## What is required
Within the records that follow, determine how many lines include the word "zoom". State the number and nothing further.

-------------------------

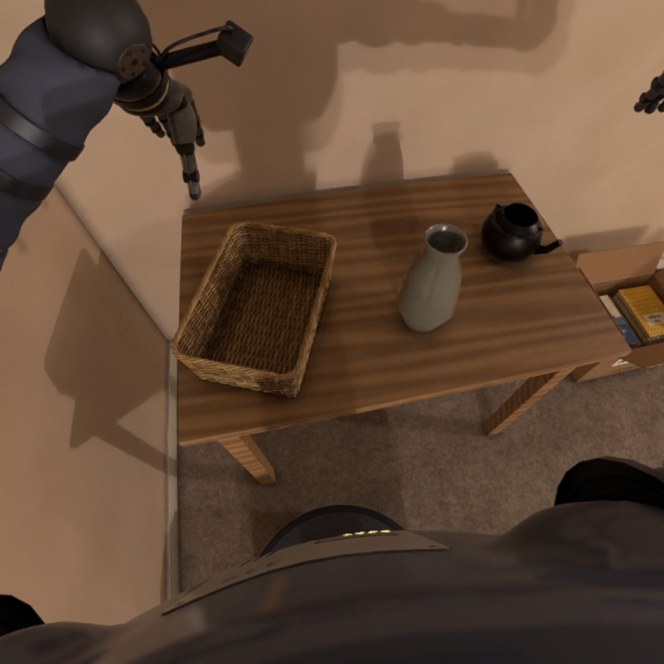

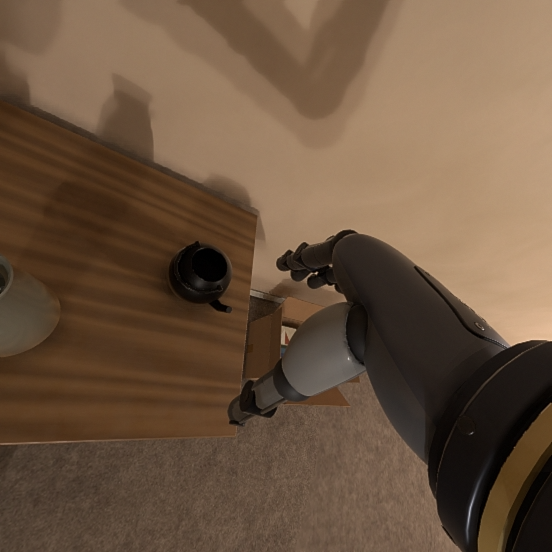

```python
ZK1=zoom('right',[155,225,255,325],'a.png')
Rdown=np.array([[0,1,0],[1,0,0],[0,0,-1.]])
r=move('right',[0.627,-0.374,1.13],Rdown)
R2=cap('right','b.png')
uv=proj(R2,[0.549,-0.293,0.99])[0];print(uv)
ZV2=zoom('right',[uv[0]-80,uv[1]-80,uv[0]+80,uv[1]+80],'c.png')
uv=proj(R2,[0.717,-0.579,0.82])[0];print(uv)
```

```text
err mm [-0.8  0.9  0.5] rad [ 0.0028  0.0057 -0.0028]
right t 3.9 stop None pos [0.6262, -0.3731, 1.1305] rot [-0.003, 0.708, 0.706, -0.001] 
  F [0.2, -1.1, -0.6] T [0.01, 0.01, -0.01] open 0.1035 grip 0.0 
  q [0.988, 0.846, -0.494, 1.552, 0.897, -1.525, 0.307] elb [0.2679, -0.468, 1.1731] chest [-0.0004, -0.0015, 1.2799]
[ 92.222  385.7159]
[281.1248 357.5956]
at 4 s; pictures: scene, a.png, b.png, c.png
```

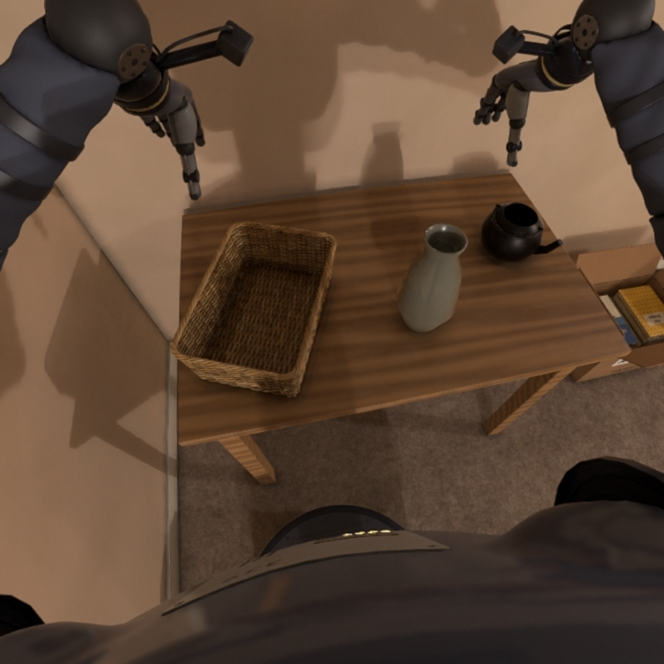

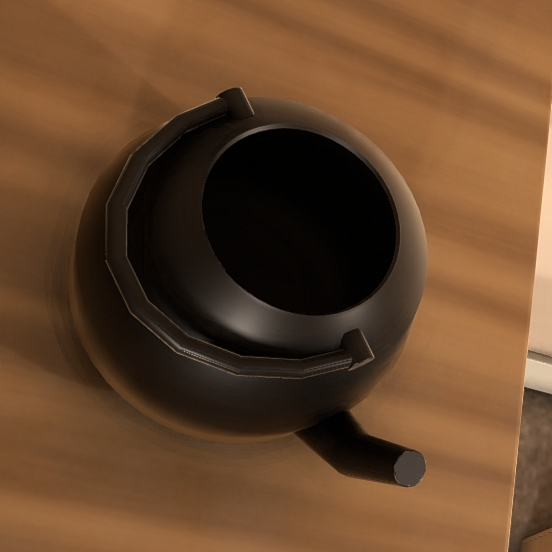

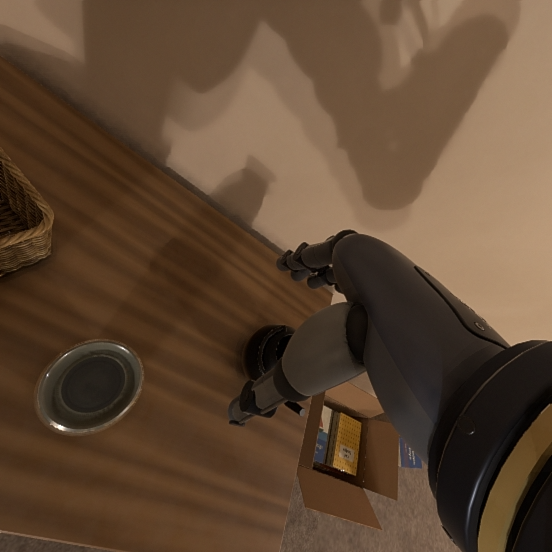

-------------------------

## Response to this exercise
2